The defendant claims that the verdict was excessive, that actionable negligence upon the part of the defendant was not proven, and that the court erred in presenting the North Carolina law of distribution and damages to the jury.

As to actionable negligence, there was evidence which, if believed, would show that the defendant in turning left, going south, into a northbound lane failed to keep a proper lookout. This was shown through testimony as well as evidence from which the jurors might draw reasonable inferences as to the conduct of the defendant. “ ‘Whether there be any evidence, is a question for the judge. Whether sufficient evidence, is for the jury.’ ” Loomis v. Nor *235 man Printers Supply Co., 81 Conn. 343, 347; Martino v. Palladino, 143 Conn. 547, 548.

As to the rule of damages, the parties and counsel agreed that the North Carolina law in this regard, which is different from the Connecticut rule, should control. Our measure of damages is based upon the survival theory, while that of North Carolina is under a Lord Campbell’s Act and is a new cause of action created by statute. The statutes of North Carolina provide that where death results from the wrongful act of another the executor, administrator or collector of the decedent may recover in an action brought by him “such damages as are a fair and just compensation for the pecuniary injury resulting from such death.” N.C. Gen. Stat. §§ 28-173, 28-174 (1950). The cause of action for personal injuries ceases with the death of the injured party, and the action is not a survival of the former but an entirely new action. It creates a new cause of action, however, only in the sense that at common law the right did not survive to the personal representative. This new cause of action conferred by the wrongful death statute limits damages to fair and just compensation for the pecuniary injury resulting from death.

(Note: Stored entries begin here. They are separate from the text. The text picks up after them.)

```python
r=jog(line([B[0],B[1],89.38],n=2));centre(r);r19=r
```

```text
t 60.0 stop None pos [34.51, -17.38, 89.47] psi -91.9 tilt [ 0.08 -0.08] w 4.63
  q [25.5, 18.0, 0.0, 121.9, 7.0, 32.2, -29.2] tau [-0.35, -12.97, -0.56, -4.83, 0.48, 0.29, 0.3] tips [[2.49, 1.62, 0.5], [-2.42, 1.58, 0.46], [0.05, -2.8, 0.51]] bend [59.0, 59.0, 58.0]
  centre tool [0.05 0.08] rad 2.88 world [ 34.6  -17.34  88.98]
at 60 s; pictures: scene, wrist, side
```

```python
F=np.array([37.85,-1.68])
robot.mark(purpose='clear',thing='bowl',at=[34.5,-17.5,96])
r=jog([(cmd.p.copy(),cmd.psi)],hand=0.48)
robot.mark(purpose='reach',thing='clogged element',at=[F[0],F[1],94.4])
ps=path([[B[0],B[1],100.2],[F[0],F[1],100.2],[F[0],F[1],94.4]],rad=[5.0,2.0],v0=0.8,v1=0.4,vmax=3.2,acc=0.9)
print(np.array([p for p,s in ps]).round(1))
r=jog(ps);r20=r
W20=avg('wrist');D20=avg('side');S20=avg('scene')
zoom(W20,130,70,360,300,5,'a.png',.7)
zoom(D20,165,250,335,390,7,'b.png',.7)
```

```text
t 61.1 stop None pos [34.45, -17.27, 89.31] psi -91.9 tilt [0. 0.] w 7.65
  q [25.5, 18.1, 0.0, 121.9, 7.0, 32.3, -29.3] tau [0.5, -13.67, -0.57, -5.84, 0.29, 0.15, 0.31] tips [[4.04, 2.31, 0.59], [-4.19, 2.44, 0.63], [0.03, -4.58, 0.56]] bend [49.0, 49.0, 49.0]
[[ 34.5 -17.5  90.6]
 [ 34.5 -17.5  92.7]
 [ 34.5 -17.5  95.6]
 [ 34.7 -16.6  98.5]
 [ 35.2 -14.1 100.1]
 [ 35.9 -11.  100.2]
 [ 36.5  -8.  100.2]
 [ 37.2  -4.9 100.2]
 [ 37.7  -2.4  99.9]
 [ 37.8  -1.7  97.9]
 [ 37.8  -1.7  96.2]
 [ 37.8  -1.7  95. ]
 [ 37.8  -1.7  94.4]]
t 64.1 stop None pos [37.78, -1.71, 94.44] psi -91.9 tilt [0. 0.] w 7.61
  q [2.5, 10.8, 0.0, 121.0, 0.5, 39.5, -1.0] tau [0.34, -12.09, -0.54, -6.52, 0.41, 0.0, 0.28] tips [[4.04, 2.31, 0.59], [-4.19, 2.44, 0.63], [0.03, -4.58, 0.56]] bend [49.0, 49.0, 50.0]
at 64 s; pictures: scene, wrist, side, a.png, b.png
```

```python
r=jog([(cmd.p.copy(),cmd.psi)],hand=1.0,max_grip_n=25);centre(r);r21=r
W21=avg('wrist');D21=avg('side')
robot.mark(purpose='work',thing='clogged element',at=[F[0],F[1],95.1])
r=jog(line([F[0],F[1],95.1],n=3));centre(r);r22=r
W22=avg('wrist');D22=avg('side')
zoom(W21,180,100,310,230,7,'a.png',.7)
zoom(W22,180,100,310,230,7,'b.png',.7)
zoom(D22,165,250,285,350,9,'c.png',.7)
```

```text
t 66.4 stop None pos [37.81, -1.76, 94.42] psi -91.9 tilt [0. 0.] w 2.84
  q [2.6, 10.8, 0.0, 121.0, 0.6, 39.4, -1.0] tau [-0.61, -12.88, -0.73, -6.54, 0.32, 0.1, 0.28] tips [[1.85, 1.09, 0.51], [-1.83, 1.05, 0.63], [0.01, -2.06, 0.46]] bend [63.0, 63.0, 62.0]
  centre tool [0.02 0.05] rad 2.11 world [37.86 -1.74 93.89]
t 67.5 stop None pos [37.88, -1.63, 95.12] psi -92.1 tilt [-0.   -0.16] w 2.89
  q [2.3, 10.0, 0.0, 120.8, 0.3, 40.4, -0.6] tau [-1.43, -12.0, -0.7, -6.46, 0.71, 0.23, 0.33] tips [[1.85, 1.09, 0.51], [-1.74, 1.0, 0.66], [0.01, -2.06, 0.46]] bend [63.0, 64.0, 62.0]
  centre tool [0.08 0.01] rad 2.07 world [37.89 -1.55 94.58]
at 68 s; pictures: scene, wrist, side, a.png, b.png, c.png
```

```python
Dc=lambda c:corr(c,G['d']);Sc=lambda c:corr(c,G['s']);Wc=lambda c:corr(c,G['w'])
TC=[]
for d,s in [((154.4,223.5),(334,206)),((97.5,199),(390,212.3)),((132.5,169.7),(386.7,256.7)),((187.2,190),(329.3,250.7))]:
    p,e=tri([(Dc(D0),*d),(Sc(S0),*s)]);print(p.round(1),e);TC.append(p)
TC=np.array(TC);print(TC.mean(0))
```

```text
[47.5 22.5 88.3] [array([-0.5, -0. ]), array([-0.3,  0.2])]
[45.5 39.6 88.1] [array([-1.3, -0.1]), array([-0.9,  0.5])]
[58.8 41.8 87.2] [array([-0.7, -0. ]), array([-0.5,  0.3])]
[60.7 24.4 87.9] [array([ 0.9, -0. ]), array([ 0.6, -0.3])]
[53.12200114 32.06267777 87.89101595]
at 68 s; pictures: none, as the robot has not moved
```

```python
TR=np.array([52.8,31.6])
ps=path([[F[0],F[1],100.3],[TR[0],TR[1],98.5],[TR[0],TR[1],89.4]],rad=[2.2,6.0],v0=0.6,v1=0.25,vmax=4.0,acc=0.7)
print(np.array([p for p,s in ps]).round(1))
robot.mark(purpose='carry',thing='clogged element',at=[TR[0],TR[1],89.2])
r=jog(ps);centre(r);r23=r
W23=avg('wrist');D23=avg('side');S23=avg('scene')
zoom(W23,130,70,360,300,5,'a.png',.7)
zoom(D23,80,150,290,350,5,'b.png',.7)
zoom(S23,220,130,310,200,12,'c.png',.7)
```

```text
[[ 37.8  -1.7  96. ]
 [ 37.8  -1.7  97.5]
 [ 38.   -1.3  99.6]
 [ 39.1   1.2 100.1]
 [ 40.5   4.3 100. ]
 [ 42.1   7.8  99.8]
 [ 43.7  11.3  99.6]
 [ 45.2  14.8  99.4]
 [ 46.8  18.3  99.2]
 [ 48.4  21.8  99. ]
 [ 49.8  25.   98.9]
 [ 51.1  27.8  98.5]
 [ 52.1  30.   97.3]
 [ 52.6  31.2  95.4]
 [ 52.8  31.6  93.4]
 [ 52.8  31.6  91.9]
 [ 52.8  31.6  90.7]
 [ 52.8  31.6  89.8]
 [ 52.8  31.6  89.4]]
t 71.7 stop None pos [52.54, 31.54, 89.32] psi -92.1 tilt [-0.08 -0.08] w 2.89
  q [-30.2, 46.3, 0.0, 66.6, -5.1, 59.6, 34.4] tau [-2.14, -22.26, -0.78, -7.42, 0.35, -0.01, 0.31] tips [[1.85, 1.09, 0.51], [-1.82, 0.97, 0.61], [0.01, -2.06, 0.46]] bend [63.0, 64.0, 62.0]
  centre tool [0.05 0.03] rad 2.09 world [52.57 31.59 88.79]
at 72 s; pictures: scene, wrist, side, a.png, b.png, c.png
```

The measure of damages in actions for wrongful death is the present worth of the net pecuniary value of the life of the deceased, to be ascertained by deducting the probable cost of her own living and usual or ordinary expenses from her probable gross income which might be expected to be derived from her own exertions during her life expectancy. In arriving at the net pecuniary value of the life of the deceased, the jury is at liberty to take into consideration the age, health, and expectancy of life of the deceased ; her earning capacity, her habits, her ability and skill; the (business or) work in which she was employed and the means she had for earning money; the end of it all being to fairly arrive at the net in *236 come which the deceased might reasonably be expected to earn from her own exertions, had her death not ensued, and thus assess the pecuniary worth of the deceased to her estate, had her life not been cut short by the wrongful act of the defendant. Lamm v. Lorbacher, 235 N.C. 728, 730. The jury were instructed in accordance with that law as laid down by the courts of North Carolina. They were also thoroughly instructed as to the element of earning capacity, together with the effect the life expectancy might have had upon this particular death.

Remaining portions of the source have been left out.